Eine Nachfrage beim Kreis ergibt: Bei der großen Testung in den drei Schmallenbachhäusern habe man in der letzten Woche 150 Nachtestungen vornehmen müssen, weil das Land NRW dem durchführenden Rettungsdienst Abstrichröhrchen mit Gel-Basis geliefert habe. Die aber konnten in den damit belieferten Labors nicht ausgewertet werden. Daraufhin seien unmittelbar die Nachtestungen erfolgt, bestätigte Josef Merfels, Leiter des Fachbereichs Gesundheit und Verbraucherschutz beim Kreis Unna, am Mittwoch vor der Presse.
Mehr Unterstützung gewünscht
Geschäftsführer Heinz Fleck habe laut Aleksandra Broll alles in seiner Macht stehende getan, um Personal und Bewohner zu schützen. Die Angehörige hätte sich mehr Unterstützung für ihn gewünscht, wie Schutzkleidung oder schnellere Ergebnisse und einen festen Arzt. Doch klar ist auch: Bei der Vielzahl an Testungen können Fehler auftreten und es kann bei den Laboren zu Wartezeiten kommen. Corona ist für alle eine große Herausforderung.

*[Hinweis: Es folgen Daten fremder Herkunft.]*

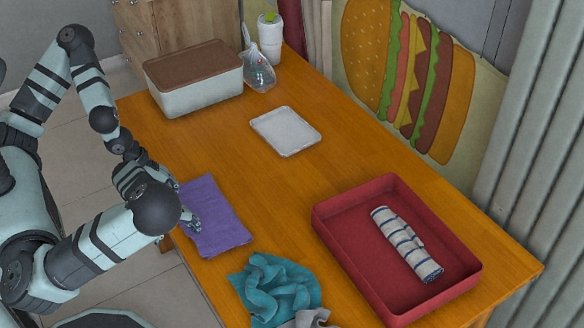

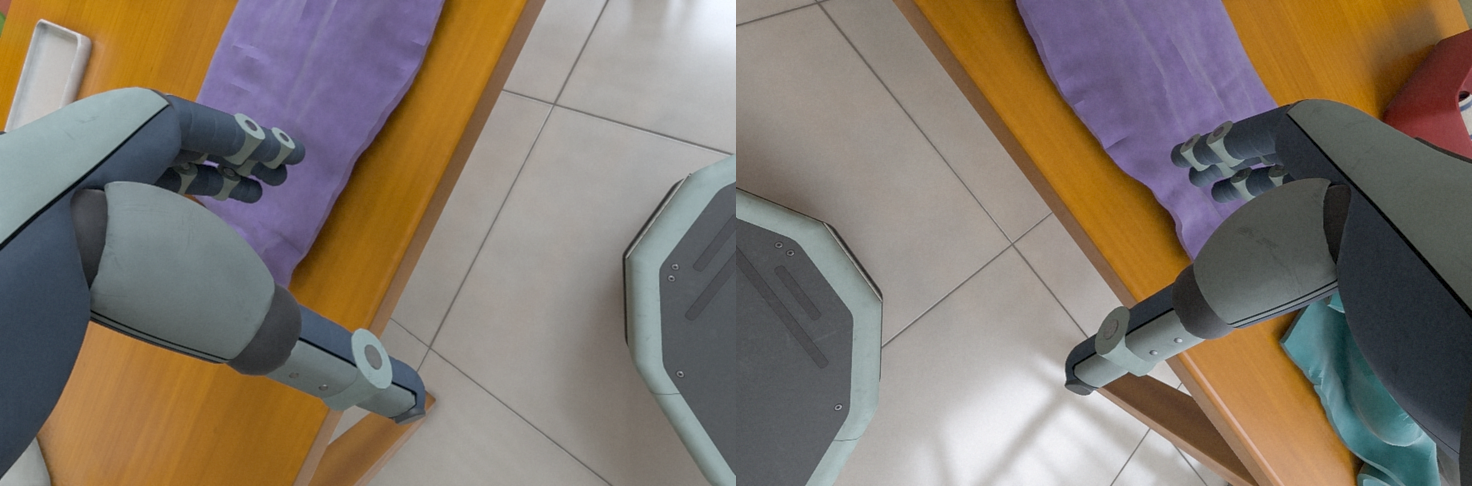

Aleksandra Broll versucht ihrerseits zu helfen, wo sie kann. Auch bei der Stoff-Aktion des Hauses habe sie unterstützt. "Ich habe selbst auch Stoffe abgeholt und zu mehreren Näherinnen gebracht." Das Engagement sei groß. Sie hofft, dass sich die Lage weiter entspannt. "Wir können nur abwarten." Ihre Mutter sei negativ getestet worden. Zumindest das sorge für eine gewisse Erleichterung.